Read on for Archer Mayor's latest, The Orphan's Guilt, his upcoming Joe Gunther novel, and check out Sarah Stewart Taylor's The Mountains Wild, a series debut mystery set between Dublin and New York.

Meet Archer Mayor:

New York Times-bestselling Vermont crime writer Archer Mayor has written thirty-one books in his Joe Gunther series, about a Vermont police detective who solves crimes in all corners of his native state. He is a past winner of the New England Independent Booksellers Association Award for Best Fiction and the latest book in the series The Orphan’s Guilt, will be out in September, 2020 from St. Martin’s Publishing Group/Minotaur Books. He lives in Newfane, VT, with his wife Margot, their intrusive cat Gilbert, and their ever-growing tortoise, Rosie.

 

Meet Sarah Stewart Taylor:

Vermont crime writer Sarah Stewart Taylor is the author of The Mountains Wild, coming in June from St. Martin’s Publishing Group/Minotaur Books. She is also the author of the Sweeney St. George mystery series. The first book in the series, O’ Artful Death, is set in a fictional Vermont town and was nominated for an Agatha award. Sarah lives with her husband and three kids on a farm in Vermont where they raise sheep and blueberries.
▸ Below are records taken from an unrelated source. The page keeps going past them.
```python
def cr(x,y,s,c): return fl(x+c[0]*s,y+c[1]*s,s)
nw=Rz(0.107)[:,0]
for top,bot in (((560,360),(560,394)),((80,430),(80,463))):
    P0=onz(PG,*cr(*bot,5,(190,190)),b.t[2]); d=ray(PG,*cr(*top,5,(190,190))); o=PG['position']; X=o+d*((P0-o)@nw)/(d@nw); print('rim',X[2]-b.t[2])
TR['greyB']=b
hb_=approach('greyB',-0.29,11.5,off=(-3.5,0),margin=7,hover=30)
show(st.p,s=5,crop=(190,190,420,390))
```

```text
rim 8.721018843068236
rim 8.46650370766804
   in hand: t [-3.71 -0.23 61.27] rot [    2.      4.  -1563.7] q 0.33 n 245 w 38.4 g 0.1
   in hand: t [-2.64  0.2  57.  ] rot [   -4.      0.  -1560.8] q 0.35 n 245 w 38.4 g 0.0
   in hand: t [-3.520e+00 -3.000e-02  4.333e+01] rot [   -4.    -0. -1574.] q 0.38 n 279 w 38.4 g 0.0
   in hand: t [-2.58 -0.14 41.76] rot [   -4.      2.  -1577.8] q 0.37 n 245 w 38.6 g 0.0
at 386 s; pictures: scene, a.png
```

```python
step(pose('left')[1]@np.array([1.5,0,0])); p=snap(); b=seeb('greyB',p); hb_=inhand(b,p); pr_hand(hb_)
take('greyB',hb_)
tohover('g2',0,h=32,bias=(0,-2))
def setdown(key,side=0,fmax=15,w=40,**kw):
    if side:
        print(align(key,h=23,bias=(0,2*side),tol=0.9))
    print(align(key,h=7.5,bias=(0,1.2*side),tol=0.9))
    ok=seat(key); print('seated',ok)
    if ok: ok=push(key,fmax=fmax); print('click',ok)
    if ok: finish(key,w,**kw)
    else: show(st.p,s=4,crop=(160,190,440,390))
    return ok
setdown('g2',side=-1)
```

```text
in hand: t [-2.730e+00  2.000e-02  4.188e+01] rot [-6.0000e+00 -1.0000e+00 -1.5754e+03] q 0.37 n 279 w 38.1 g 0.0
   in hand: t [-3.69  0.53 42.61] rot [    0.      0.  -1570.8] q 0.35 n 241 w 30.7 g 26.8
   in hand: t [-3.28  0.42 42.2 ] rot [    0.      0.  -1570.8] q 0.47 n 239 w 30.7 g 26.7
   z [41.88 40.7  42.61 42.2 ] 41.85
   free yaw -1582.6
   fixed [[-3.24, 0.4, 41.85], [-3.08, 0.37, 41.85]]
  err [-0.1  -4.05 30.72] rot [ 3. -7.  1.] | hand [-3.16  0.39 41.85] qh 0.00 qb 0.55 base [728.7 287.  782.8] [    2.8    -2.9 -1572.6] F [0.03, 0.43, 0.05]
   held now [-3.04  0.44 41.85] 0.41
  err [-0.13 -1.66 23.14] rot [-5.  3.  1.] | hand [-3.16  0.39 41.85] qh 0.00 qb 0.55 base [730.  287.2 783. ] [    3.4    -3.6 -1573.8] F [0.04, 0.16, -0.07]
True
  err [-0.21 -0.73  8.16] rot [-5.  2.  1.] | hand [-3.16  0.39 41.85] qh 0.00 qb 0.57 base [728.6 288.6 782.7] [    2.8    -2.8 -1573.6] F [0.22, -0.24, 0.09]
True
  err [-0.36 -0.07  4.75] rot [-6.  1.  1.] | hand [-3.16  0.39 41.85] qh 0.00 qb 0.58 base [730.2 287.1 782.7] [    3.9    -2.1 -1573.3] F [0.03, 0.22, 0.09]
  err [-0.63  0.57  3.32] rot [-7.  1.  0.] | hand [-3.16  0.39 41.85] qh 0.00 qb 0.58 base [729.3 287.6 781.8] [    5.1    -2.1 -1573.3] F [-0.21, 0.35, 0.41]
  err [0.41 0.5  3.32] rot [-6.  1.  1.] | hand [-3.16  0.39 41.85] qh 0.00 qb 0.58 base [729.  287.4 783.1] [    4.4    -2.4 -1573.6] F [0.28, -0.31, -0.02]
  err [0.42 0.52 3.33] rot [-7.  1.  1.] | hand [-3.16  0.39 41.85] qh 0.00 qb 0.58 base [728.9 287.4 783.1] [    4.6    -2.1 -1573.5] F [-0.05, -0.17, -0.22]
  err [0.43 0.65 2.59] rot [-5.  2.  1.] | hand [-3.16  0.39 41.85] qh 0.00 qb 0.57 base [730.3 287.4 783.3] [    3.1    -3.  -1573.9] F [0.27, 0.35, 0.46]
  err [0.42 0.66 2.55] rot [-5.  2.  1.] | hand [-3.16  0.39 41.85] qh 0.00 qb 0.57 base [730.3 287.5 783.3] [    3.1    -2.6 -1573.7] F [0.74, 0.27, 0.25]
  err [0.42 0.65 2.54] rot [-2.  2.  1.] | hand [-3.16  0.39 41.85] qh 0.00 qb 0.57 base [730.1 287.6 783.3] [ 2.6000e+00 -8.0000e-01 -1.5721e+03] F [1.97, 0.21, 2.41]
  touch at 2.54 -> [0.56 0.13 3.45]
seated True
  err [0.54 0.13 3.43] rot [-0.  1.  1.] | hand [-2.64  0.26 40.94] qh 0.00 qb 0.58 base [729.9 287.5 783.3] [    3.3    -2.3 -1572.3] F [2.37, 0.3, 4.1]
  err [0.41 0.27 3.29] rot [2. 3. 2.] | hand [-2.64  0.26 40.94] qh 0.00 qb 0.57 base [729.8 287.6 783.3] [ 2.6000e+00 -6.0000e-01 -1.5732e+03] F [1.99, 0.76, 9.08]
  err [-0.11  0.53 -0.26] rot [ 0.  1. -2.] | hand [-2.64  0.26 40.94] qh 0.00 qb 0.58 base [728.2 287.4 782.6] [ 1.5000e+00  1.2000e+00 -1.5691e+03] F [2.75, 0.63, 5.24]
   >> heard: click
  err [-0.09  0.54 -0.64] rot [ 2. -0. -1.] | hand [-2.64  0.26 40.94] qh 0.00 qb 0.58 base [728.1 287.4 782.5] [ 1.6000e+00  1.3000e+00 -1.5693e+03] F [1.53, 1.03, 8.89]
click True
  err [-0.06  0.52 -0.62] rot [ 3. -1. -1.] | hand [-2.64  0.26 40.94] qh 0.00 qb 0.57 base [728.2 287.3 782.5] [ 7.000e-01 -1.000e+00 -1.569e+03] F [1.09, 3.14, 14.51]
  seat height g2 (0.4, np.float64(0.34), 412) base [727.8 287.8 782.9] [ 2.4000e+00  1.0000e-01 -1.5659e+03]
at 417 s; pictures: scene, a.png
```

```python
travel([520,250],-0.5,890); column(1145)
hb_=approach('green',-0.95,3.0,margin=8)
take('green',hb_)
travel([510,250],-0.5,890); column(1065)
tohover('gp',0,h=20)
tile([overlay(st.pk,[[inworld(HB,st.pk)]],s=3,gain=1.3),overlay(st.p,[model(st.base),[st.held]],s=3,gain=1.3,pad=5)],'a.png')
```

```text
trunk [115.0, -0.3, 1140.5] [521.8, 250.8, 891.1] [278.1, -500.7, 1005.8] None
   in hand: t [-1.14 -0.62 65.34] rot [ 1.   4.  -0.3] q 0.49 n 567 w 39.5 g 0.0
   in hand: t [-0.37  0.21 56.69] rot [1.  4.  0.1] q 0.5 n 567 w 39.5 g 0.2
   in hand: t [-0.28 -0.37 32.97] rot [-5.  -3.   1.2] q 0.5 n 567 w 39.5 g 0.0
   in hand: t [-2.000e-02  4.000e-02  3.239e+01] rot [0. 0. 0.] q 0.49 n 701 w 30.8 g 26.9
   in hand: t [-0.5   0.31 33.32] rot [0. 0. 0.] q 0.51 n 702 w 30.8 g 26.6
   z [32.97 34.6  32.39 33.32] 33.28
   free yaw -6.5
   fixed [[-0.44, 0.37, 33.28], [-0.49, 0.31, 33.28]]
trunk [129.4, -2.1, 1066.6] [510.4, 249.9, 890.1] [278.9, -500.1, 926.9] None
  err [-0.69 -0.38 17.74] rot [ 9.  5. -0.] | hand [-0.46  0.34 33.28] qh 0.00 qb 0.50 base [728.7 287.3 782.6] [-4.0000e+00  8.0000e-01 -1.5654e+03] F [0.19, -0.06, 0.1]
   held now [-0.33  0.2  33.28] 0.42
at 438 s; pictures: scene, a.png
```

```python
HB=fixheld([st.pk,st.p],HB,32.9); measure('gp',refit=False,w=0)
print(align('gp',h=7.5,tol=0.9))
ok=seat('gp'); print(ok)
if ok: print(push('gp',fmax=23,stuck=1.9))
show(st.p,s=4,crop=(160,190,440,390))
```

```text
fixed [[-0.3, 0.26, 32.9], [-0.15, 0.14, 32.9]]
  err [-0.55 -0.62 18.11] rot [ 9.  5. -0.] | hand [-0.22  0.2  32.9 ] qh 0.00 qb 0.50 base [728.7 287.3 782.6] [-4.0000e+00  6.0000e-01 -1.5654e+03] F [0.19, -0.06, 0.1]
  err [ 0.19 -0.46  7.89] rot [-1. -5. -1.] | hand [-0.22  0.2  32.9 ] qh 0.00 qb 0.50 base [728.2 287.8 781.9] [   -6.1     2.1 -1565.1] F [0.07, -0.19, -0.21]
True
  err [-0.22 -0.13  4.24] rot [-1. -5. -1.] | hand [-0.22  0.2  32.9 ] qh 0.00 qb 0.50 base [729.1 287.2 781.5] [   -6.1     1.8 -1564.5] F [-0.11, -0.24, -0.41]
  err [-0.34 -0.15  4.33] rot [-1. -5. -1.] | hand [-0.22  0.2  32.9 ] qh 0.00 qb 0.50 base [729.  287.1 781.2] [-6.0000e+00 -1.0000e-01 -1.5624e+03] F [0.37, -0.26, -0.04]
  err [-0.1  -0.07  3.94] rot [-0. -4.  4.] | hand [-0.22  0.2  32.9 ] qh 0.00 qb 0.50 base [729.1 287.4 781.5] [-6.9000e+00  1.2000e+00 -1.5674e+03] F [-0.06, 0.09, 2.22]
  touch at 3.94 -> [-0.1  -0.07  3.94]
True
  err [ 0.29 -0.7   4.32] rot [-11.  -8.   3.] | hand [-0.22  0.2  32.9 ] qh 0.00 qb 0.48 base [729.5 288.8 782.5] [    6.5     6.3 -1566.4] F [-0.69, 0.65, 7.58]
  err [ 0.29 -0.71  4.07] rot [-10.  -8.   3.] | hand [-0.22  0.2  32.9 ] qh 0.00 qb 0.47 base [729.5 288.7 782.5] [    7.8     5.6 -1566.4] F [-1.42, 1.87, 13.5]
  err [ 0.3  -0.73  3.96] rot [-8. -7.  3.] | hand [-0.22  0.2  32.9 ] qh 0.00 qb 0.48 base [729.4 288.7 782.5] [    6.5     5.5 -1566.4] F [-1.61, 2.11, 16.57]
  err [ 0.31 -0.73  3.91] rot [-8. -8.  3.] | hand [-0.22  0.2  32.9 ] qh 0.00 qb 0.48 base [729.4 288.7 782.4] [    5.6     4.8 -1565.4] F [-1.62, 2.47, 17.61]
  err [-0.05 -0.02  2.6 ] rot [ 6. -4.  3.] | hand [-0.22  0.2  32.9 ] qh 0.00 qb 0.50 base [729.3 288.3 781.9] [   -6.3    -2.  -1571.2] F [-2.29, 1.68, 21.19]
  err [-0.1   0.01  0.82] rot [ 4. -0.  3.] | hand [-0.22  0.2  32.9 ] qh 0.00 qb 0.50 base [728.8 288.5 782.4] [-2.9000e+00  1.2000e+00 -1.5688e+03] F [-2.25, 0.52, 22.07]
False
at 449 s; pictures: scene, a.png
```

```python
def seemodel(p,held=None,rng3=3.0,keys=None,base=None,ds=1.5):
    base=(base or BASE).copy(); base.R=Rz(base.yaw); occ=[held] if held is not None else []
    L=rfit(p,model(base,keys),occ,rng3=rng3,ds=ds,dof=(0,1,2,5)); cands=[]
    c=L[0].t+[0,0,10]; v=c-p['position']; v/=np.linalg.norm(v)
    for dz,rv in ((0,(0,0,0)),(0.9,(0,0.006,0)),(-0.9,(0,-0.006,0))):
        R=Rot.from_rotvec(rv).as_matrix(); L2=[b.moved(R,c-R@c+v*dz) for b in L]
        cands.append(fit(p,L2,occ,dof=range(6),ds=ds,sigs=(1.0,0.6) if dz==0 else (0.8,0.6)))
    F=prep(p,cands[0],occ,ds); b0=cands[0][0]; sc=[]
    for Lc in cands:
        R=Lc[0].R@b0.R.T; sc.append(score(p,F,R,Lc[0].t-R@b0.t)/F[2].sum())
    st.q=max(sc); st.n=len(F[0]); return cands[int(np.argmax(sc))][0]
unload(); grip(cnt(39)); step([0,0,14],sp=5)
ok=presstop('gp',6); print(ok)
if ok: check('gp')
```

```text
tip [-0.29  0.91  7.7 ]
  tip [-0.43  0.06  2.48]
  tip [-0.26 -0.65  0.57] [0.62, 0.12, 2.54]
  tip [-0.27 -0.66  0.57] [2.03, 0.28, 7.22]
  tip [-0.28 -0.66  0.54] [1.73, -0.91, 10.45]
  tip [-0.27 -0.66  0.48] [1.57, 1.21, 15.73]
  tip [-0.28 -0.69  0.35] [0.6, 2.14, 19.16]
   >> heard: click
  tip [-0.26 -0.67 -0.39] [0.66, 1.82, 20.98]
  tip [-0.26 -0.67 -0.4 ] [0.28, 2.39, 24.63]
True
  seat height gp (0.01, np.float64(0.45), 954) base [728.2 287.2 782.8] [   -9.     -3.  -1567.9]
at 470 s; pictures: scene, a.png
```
Sarah Stewart Taylor: Hi, Archer. I hope you’re doing well down south. We’ve been locked down at home for three weeks now and I find it’s taken me some time to want to read fiction again. We are lucky to be healthy here at the moment, but I’m feeling the collective grief of this time and I’m so worried for people nearby and far away. I’ve finally gone to my bookshelves and have pulled down some mysteries to read (including yours) and it’s been really nice to lose myself in fictional problems instead of real ones.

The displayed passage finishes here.